The Complexities of Additive Manufacturing in the Real World

Tue Jun 20, 2017

Every new technology goes through a honeymoon phase, where new technology X can now do Y and obsoletes all previous technology that used to do Y. Additive manufacturing (a.k.a., 3D printing) was no different, with predictions that soon practically everything from shoes to houses would be printed rather than made using traditional manufacturing techniques. And while 3D printing has moved in to mission-critical areas, such as medical implants and aviation, these efforts have come after significant investments in research & development (R&D) by large original equipment manufacturers (OEMs) to fully qualify the manufacturing process.

For the rest of the world, there is a growing awareness that how a part is printed can have a significant impact on its performance in the real world. But coming across relevant public information is a challenge. Understanding this issue is critical for the wider utilization of 3D printing for industrial manufacturing.

Understanding the Issue

Thanks to decades of experience, manufacturers are well aware of the material properties used in part manufacturing, the tradeoffs of casting versus milling from solid stock, or benefits of one metal alloy versus another. Much study exists on how these material perform in different environments and applications, making it a relatively simple task for a manufacturer to select a material that meets their end requirements.

With metal 3D printing, the performance of a manufactured part depends not only on the print medium used, but also on a range of other factors:

  • Printing method, for example, powder bed versus laser deposition
  • Orientation of the part during printing
  • Configuration of the part itself
  • Post processing, for example, heat treatment

For example, studies carried out by the Alliance for the Development of Additive Processing Technologies (ADAPT), have shown that varying the part orientation within the build volume can vary key mechanical properties by 30% or more — a variance not expected when using traditional techniques.

Because of these issues, manufacturers need to take on the role of a material scientist in analyzing part performance based on these issues in addition to the role of engineer, needing to optimize both the topology and material of a part. Complicating this issue is that 3D printer manufacturers may not supply this type of information. Manufacturers are on their own in certifying a 3D manufacturing process for each application.

Problems for Smaller Companies

Large companies have the financial resources and manpower to perform the testing needed to both qualify a manufacturing process and an individual part — resources that may be out of reach for smaller companies.
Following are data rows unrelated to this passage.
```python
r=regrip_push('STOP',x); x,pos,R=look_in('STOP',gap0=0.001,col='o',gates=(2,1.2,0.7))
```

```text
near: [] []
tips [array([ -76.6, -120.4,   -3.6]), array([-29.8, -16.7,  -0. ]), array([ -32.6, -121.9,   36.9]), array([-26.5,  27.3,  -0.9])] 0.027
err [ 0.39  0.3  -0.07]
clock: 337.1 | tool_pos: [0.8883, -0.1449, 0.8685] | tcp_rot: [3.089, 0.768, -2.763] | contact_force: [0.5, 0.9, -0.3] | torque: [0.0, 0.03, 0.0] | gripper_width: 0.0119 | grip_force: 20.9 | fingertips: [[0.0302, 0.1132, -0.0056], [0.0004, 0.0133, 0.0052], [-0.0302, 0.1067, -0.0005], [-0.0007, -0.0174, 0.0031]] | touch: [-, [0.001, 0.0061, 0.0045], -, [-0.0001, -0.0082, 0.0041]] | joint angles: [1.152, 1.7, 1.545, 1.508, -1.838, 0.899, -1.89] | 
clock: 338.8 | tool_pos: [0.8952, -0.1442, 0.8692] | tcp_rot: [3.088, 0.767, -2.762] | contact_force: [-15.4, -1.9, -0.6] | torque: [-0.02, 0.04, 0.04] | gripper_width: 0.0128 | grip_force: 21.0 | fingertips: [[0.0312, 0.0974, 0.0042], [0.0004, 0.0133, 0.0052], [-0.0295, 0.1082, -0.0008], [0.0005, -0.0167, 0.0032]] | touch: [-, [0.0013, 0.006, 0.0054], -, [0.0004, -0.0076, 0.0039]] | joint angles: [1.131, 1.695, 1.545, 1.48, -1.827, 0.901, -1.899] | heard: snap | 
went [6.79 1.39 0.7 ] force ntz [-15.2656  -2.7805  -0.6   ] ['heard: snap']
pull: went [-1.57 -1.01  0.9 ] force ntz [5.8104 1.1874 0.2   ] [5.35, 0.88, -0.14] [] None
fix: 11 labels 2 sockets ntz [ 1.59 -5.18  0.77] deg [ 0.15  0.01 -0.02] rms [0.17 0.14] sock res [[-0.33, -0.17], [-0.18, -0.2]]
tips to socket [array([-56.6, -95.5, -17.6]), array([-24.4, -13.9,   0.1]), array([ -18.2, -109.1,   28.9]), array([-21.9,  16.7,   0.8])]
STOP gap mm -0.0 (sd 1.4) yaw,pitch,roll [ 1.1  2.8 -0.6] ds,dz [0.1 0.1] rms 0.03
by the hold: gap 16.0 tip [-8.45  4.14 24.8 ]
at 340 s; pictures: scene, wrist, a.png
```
Moreover, these same companies often rely on contract manufacturing to build parts; therefore, they do not have the right personnel to perform this work. While one solution is to not use 3D printing, there are an increasing number of parts that can only be constructed using 3D printing (complex manifolds being one example). So what is the solution for small companies needing to keep on the forefront of manufacturing technology, but lacking the necessary resources to ensure part performance?

Enter Consortiums

One solution is private/public partnerships composed of manufacturer and research facilities, chartered to collect and share data allowing members to benefit from collective knowledge. One such endeavor is the Alliance for the Development of Additive Processing Technologies (ADAPT). This membership-based organization is composed of Colorado manufactures in partnership with the Colorado School of Mines. Members gain access to two important features: the intelligent materials database and the advanced characterization center. This consortium gives its members access to pooled data and resources otherwise out of reach of individual companies. Learn more about Spatial Corp joining ADAPT.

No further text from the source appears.